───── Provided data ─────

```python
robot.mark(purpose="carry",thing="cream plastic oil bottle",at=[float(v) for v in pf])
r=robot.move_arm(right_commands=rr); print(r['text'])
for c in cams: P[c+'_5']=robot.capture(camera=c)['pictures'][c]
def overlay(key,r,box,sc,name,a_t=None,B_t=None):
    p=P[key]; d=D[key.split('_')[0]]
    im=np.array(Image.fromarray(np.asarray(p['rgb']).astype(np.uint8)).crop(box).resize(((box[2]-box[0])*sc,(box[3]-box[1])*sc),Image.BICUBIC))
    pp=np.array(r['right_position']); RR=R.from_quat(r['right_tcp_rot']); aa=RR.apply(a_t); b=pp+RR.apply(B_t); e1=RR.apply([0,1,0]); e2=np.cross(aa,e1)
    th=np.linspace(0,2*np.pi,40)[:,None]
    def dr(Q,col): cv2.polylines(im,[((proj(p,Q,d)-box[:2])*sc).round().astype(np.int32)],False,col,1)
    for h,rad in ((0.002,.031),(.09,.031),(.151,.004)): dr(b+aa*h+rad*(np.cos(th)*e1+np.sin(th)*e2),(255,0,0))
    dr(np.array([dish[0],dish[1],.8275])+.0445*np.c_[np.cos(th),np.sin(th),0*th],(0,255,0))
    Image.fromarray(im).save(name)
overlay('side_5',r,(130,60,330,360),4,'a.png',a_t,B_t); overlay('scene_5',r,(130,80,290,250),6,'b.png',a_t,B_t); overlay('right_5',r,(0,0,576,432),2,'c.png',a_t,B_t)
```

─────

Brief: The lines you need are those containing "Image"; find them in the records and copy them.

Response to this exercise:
    im=np.array(Image.fromarray(np.asarray(p['rgb']).astype(np.uint8)).crop(box).resize(((box[2]-box[0])*sc,(box[3]-box[1])*sc),Image.BICUBIC))
    Image.fromarray(im).save(name)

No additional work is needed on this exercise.